Snoozing pilot blamed for Air India crash
A snoozing pilot has been blamed for a plane crash in southern India earlier this year, which claimed the lives of 158 passengers.
The Air India Express aircraft crashed in May after approaching a runway at Mangalore airport at the wrong height and angle.
According to an official investigation into the incident, the Serbian pilot - Zlatko Glusica - was “disorientated” having been asleep for much of the three-hour flight.
Data recorders captured the sound of snoring, according to the Hindustan Times, with Glusica found to have been affected by “sleep inertia”.
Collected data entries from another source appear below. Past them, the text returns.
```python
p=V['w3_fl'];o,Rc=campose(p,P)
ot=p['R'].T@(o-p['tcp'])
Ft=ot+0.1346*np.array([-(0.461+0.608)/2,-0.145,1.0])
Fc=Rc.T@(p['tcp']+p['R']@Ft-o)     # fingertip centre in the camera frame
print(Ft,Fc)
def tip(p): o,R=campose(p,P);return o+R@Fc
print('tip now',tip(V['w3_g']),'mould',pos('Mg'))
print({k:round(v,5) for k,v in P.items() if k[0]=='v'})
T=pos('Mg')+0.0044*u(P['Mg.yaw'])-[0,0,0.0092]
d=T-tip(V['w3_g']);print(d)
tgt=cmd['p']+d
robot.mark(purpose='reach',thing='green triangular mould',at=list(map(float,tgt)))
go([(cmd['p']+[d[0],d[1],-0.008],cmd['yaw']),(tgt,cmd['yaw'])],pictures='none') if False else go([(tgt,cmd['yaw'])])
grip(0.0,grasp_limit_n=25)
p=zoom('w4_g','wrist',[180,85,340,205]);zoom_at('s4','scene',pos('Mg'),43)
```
The findings correlate with information obtained from data recorders in the aftermath of the crash which revealed the pilot was suddenly ordered to abort the landing before crying “overshoot, overshoot” in his final exchanges with air traffic control.
The Boeing 737 aircraft subsequently overshot the runway, plunged into a steep gorge and burst into flames.
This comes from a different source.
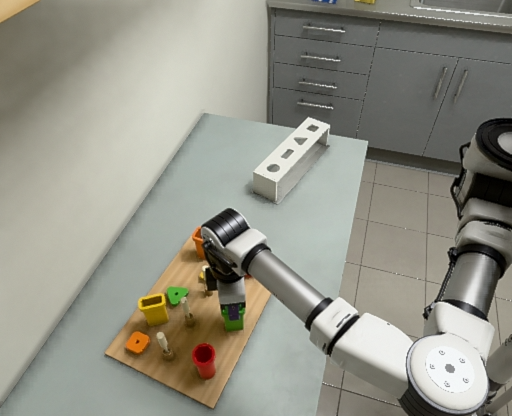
Only eight of those onboard survived.
ADVERTISEMENT
Air India Express
Many of the passengers on the low-cost flight from Dubai to Mangalore were Indian migrant workers returning from the Gulf.
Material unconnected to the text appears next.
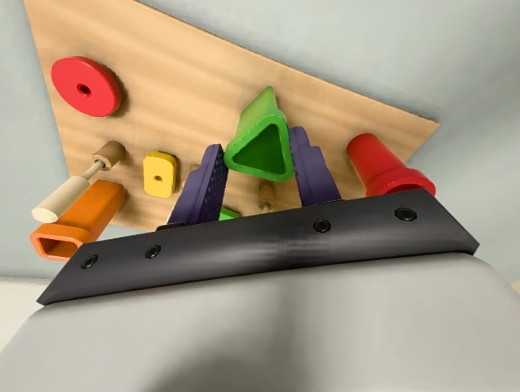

The report into what was India’s first major air crash in ten years was submitted to India’s civil aviation ministry earlier this week.
Glusica was said in the aftermath of the tragedy to have had 10,000 hours of flying time, including experience of Mangalore’s airport.
The civil aviation minister noted at the time that Mangalore had a short runway and a limited area after that to accommodate planes that overshot the landing strip.
The plane missed its landing threshold by about 2,000 feet (600 metres).